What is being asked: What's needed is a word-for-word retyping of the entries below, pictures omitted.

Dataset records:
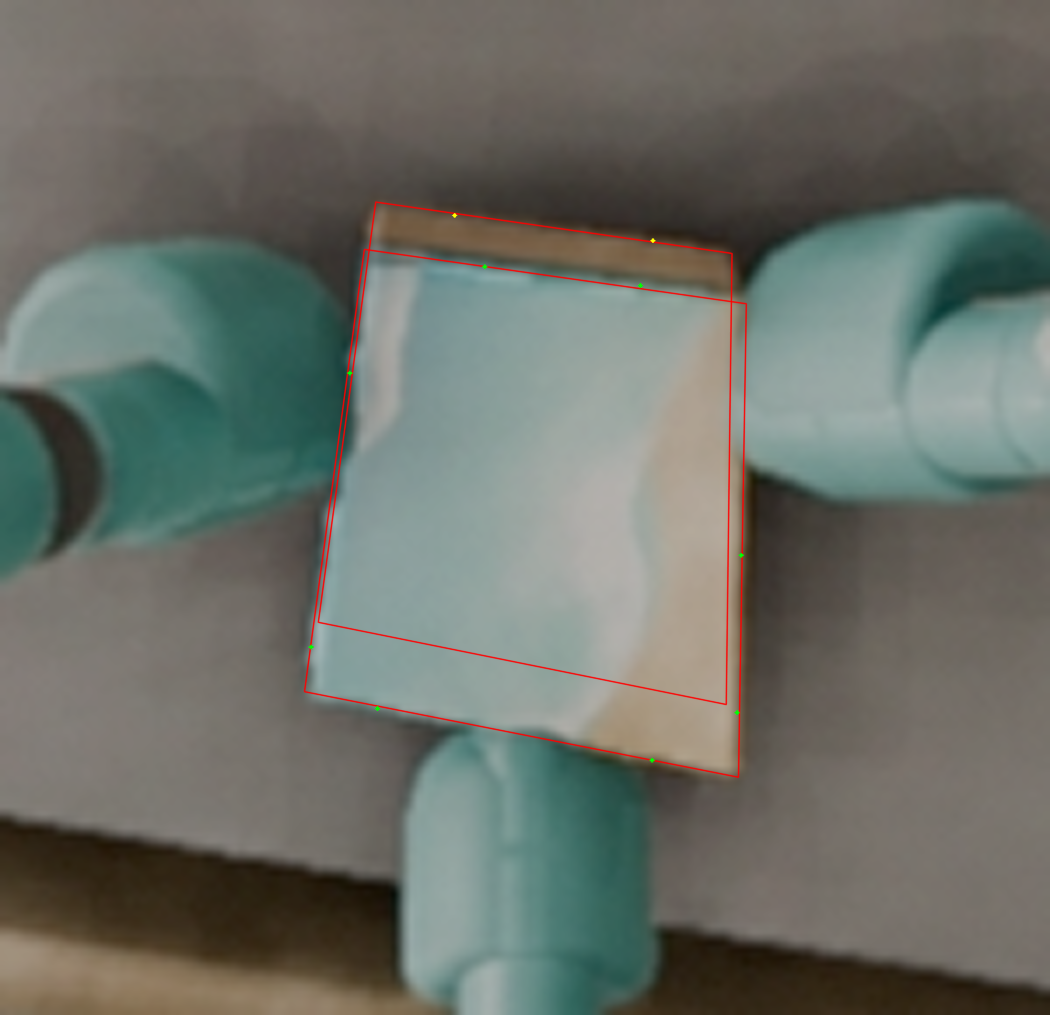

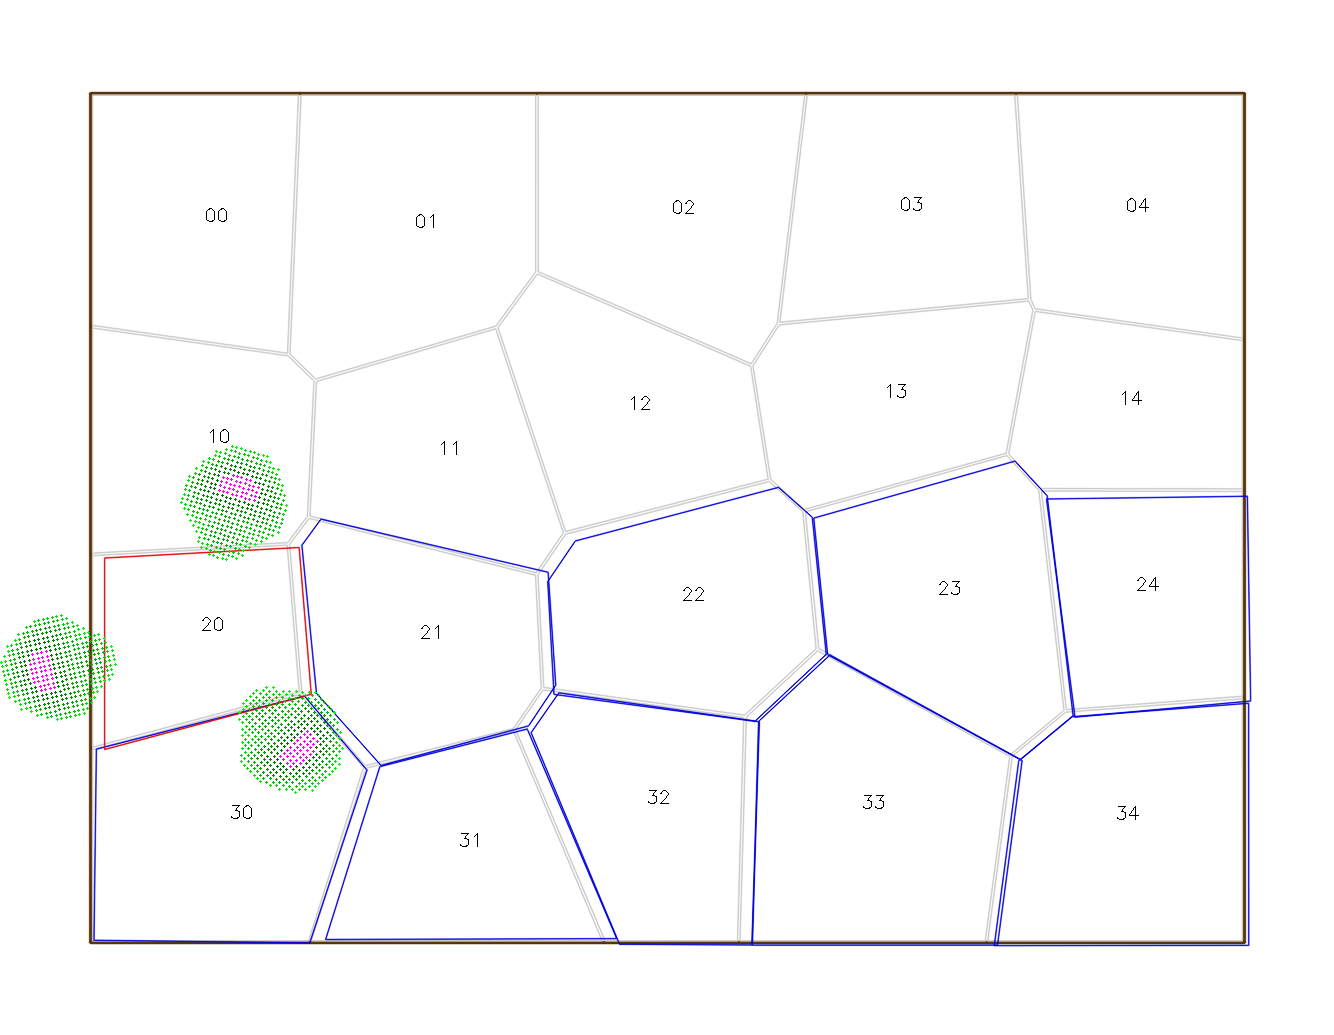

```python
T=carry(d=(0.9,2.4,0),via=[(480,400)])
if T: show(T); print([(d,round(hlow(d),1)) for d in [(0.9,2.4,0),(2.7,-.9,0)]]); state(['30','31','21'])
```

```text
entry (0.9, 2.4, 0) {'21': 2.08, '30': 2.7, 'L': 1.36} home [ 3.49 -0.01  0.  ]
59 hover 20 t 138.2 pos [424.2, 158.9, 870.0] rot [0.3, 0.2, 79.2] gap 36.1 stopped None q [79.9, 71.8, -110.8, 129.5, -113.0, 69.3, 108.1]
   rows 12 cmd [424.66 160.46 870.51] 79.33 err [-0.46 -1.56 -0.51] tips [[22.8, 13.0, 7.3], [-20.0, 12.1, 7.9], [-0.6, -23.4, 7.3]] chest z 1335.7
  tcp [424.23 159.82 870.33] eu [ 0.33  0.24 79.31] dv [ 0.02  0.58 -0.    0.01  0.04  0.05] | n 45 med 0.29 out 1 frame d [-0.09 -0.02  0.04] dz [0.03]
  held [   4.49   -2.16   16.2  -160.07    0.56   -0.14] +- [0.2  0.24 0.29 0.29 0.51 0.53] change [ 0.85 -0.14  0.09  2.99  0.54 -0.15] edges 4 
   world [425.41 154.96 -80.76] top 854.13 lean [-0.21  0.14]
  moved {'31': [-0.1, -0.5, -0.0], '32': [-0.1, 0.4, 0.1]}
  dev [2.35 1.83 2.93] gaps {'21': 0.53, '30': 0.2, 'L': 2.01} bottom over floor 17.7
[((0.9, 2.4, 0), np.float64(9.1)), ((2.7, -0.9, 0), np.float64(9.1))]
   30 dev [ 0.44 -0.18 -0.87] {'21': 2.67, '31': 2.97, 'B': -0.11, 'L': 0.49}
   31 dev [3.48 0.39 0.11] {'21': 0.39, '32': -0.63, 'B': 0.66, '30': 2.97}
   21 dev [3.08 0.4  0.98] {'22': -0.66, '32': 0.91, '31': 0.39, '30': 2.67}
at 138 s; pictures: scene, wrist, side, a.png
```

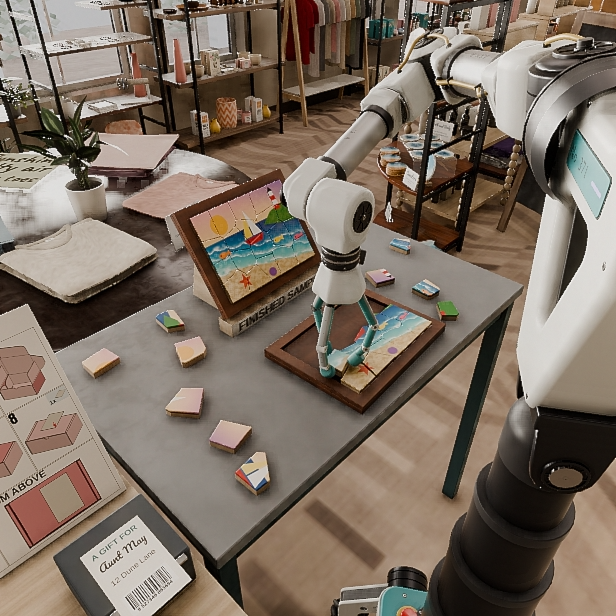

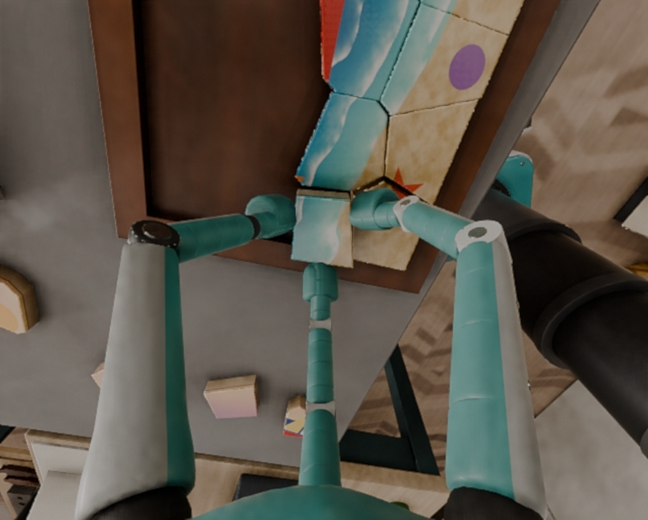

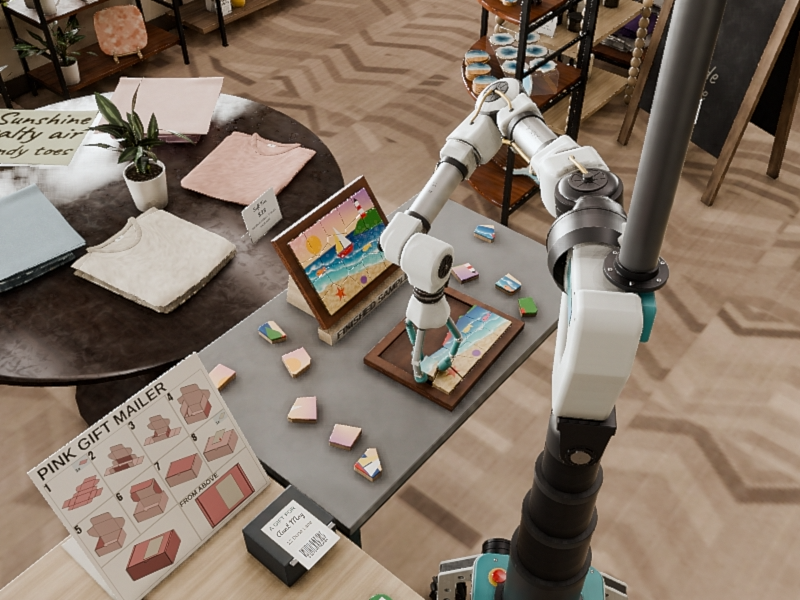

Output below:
```python
T=carry(d=(0.9,2.4,0),via=[(480,400)])
if T: show(T); print([(d,round(hlow(d),1)) for d in [(0.9,2.4,0),(2.7,-.9,0)]]); state(['30','31','21'])
```

```text
entry (0.9, 2.4, 0) {'21': 2.08, '30': 2.7, 'L': 1.36} home [ 3.49 -0.01  0.  ]
59 hover 20 t 138.2 pos [424.2, 158.9, 870.0] rot [0.3, 0.2, 79.2] gap 36.1 stopped None q [79.9, 71.8, -110.8, 129.5, -113.0, 69.3, 108.1]
   rows 12 cmd [424.66 160.46 870.51] 79.33 err [-0.46 -1.56 -0.51] tips [[22.8, 13.0, 7.3], [-20.0, 12.1, 7.9], [-0.6, -23.4, 7.3]] chest z 1335.7
  tcp [424.23 159.82 870.33] eu [ 0.33  0.24 79.31] dv [ 0.02  0.58 -0.    0.01  0.04  0.05] | n 45 med 0.29 out 1 frame d [-0.09 -0.02  0.04] dz [0.03]
  held [   4.49   -2.16   16.2  -160.07    0.56   -0.14] +- [0.2  0.24 0.29 0.29 0.51 0.53] change [ 0.85 -0.14  0.09  2.99  0.54 -0.15] edges 4 
   world [425.41 154.96 -80.76] top 854.13 lean [-0.21  0.14]
  moved {'31': [-0.1, -0.5, -0.0], '32': [-0.1, 0.4, 0.1]}
  dev [2.35 1.83 2.93] gaps {'21': 0.53, '30': 0.2, 'L': 2.01} bottom over floor 17.7
[((0.9, 2.4, 0), np.float64(9.1)), ((2.7, -0.9, 0), np.float64(9.1))]
   30 dev [ 0.44 -0.18 -0.87] {'21': 2.67, '31': 2.97, 'B': -0.11, 'L': 0.49}
   31 dev [3.48 0.39 0.11] {'21': 0.39, '32': -0.63, 'B': 0.66, '30': 2.97}
   21 dev [3.08 0.4  0.98] {'22': -0.66, '32': 0.91, '31': 0.39, '30': 2.67}
at 138 s; pictures: scene, wrist, side, a.png
```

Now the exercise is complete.